3.4. Tahapan Penelitian
Penelitian ini dilaksanakan melalui tahapan sterilisasi peralatan, persiapan
media, kultivasi Mikroalga Tetraselmis chuii, pembuatan starter Tetraselmis chuii
pada jenis media yang berbeda, produksi biomassa Tetraselmis chuii pada media
yang berbeda, analisis konsentrasi biomassa dan analisis kadar protein Tetraselmis
chuii.
3.4.1. Sterilisasi Alat dan Bahan
Sterilisasi peralatan dan bahan dilakukan dengan tujuan untuk menghindari
adanya kontaminasi dari mikroorganisme lain. Peralatan yang akan digunakan
dalam kultivasi mikrolaga terlebih dahulu dicuci hingga bersih menggunakan air
tawar dan detergen, kemudian dilanjutkan dengan sterilisasi menggunakan
autoclave atau sterilisasi menggunakan bahan kimia seperti klorin, HCL, Na-
thiosulfat, dan alkohol. Sterilisasi peralatan gelas seperti erlenmeyer, gelas beaker,
pipet volume, dan botol kaca dilakukan didalam autoclave atau disterilisasi
dengan menggunakan HCL. Sterilisasi peralatan plastik seperti selang aerasi dan
tutup silikon disterilisasi dengan bahan kimia seperti klorin, Na-thiosulfat, dan
alkohol, sedangkan untuk sterilisasi bahan seperti air laut dilakukan di autoclave
atau dengan menggunakan klorin.
3.4.2. Pembuatan Media
Pada penelitian ini media yang digunakan dalam kultur Tetraselmis chuii
adalah media standar walne, media pertanian, BBM, BG-11, dan media MQ.
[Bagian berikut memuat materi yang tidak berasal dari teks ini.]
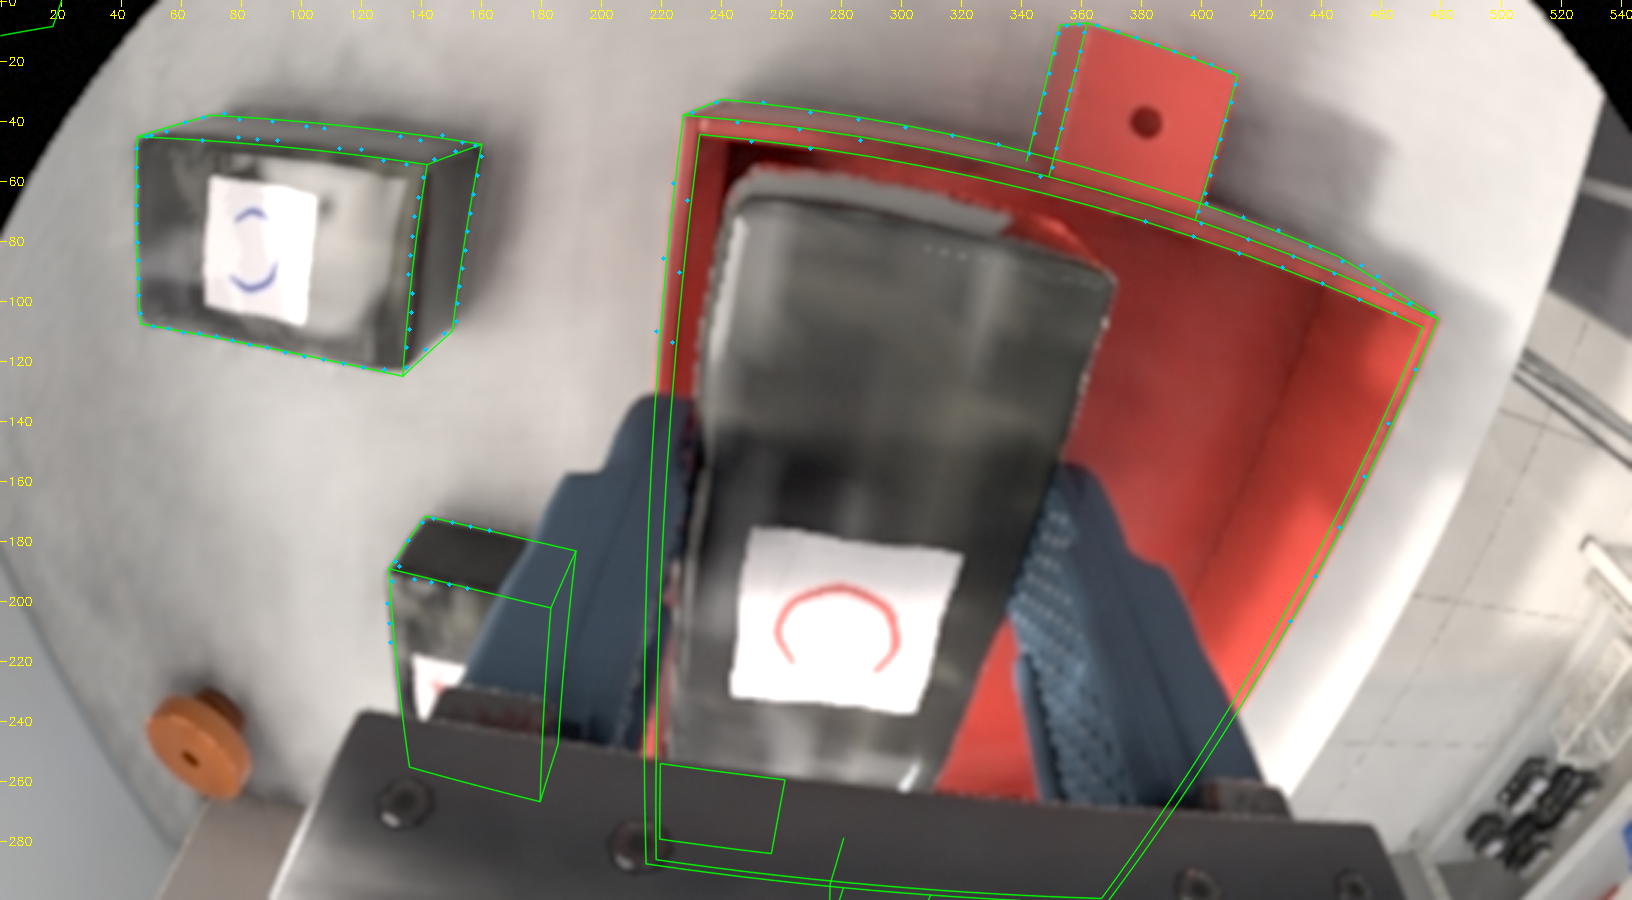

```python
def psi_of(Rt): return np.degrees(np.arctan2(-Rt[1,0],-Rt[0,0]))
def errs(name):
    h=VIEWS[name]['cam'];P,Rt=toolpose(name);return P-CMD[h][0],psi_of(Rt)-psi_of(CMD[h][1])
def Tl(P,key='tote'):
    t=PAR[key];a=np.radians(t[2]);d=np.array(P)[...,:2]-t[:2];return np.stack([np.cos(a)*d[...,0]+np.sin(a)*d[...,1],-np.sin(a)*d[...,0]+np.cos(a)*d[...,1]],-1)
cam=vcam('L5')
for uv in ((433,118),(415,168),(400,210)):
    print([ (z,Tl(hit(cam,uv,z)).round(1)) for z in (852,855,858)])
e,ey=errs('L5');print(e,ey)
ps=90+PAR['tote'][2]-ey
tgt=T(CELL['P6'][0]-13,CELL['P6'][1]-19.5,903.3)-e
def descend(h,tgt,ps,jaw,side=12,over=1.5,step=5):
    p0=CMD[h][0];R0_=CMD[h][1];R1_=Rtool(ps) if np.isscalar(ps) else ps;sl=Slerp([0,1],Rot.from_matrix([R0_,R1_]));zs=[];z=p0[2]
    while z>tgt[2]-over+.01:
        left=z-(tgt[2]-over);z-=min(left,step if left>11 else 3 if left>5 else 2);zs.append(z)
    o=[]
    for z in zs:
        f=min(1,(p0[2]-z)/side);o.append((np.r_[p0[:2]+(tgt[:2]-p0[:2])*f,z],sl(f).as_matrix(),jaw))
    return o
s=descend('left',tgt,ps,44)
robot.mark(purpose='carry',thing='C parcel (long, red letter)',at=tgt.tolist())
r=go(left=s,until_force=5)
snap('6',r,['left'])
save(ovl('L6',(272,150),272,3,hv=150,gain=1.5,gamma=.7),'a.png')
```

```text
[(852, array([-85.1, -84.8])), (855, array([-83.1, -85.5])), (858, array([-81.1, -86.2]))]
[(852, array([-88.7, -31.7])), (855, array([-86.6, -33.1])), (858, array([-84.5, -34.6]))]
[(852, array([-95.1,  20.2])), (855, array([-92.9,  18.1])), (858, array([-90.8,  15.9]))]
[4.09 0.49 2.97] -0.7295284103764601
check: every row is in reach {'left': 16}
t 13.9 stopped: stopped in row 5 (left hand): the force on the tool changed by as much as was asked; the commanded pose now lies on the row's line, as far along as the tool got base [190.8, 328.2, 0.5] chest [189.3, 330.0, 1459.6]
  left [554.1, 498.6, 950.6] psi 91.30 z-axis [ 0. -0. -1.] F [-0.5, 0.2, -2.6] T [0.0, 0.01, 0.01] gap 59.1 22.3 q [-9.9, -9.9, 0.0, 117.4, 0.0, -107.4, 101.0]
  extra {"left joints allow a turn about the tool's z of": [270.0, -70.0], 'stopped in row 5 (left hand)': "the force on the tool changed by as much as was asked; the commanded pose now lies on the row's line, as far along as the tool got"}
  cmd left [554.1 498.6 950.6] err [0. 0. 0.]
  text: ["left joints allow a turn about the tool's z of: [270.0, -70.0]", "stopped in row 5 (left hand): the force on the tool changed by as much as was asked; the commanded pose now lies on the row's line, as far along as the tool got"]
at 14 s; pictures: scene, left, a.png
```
Komposisi media, vitamin, dan trace elemen dapat dilihat pada Tabel 1, Tabel 2,
dan Tabel 3.
3.4.2.1.Tahapan atau langkah-langkah dalam pembuatan media walne,
BBM, BG-11, dan MQ
Tahapan atau langkah-langkah dalam pembuatan media walne, BBM, BG-
11, dan MQ adalah sebagai berikut :
1. Menyiapkan bahan-bahan pada Tabel 1, kemudian ditimbang terlebih
dahulu sesuai dengan takarannya.
2. Semua bahan yang telah ditimbang dilarutkan dengan aquades sebanyak 1
liter .
3. Campuran larutan tersebut dipanaskan sambil diaduk hingga homogen
(larutan tersebut menjadi satu warna dan terdapat sedikit endapan).
4. Setelah homogen, pemanasan dihentikan dan media walne, BBM, BG-11,
dan MQ ditutup dengan aluminium foil dan bila tidak langsung digunakan
dapat disimpan dalam lemari pendingin. Apabila masih terdapat endapan
di dasar media maka endapan tersebut harus dipisahkan terlebih dahulu
sebelum disimpan.
3.4.2.2.Tahapan/langkah pembuatan media pertanian
Tahapan/langkah pembuatan media pertanian yaitu :
1. Menyiapkan bahan-bahan yang telah tertera pada tabel 1, kemudian bahan-
bahan tersebut ditimbang sesuai dengan takarannya.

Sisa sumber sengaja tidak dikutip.